New Pharmaceutical Regulations Could Influence Market in the Future
A recent report from MarketsandMarkets found that North America, Europe, and Japan account for more than 70% of the pharmaceutical packaging market in 2012. For the most part, that stems from the fact that the U.S. and Japan are the top consumers of those products in the world. The key markets in Europe are Germany, the U.K., France, Spain, and Italy. By 2018, the Asia-Pacific market is actually expected to surpass North America and Europe.
Plastic bottles and blister packs have the greatest market share currently, at nearly 36%, but could be replaced in the future.
“Maximum growth in the near future is expected to come from pre-fillable syringes and inhalers, medication tubes, vials, labels & accessories,” Jack Fitzgerald notes. “Plastics and polymers are the largest consumed raw material for the pharmaceutical packaging products and are fast replacing other raw materials such as glass and metals due to its ease in design, excellent barriers properties, and cost-effectiveness.”
One concern that manufacturers in every region need to have is safety and fraud prevention. Consumers all over, particularly in the EU, have unwillingly purchased and taken falsified medications. In Europe, the Falsified Medicines Directive (FMD), which was approved in 2011, has worked to counter false medication production and has seized nearly 30 million counterfeit medications.
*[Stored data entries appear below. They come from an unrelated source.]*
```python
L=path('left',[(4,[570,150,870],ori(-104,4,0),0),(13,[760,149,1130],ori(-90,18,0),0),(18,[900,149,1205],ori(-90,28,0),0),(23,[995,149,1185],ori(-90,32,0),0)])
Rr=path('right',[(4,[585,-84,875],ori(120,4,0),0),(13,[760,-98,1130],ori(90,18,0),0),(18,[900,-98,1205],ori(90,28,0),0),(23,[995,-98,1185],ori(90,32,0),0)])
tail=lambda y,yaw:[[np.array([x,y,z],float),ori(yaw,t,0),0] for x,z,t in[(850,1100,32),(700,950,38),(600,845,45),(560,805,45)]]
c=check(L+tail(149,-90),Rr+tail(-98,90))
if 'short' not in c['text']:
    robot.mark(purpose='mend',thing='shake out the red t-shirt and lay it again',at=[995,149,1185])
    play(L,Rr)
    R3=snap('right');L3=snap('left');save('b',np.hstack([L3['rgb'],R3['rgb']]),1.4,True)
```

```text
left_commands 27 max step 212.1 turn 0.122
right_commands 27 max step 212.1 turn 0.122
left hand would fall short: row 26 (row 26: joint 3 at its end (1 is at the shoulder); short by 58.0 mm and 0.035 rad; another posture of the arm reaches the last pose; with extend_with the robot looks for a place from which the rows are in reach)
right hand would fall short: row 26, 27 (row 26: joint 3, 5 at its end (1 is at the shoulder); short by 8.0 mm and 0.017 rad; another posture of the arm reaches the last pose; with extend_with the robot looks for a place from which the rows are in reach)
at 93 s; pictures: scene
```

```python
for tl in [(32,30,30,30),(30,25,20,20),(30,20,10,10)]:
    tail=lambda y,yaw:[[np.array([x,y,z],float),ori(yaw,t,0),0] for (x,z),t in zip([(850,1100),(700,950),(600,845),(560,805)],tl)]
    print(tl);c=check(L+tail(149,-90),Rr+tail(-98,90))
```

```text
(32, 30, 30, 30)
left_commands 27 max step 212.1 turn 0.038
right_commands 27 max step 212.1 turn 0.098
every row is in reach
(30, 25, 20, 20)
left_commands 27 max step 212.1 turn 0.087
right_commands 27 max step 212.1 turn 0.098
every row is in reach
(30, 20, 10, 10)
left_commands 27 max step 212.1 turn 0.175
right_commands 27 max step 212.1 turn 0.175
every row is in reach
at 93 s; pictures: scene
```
On top of that, regulations like quality controls on imported items and heavier requirements for wholesalers are starting to take hold. Though rules associated with authenticity and verification on packages are turning out to be complex, they are vital for preventing the distribution of falsified pharmaceuticals.
“What’s clear now is that the rules will bring in one of the biggest production changes in the pharmaceutical industry for a long time because for the first time there will be a need to have a unique identifier code on each pack,” says Craig Stobie, global life sciences manager at Domino Printing Sciences, Cambridge, England.
While that change should be a good thing for consumers, there are concerns about the cost relative to the tangible influence it will have. “The implementation of safety features will add significant costs for low-priced medicines even though only 0.005% of medicines in the EU legal supply chain are alleged to be falsified,” Maarten van Baelen, medical affairs manager at the European Generic Medicines Association (EGA) of Brussels says.
It is hard to speculate how the new regulations will influence the global pharmaceutical marketplace. In the short term, it might slow growth for European manufacturers, but a guarantee of increased quality could be beneficial over time and the EU could gain an edge on the U.S. and Japan.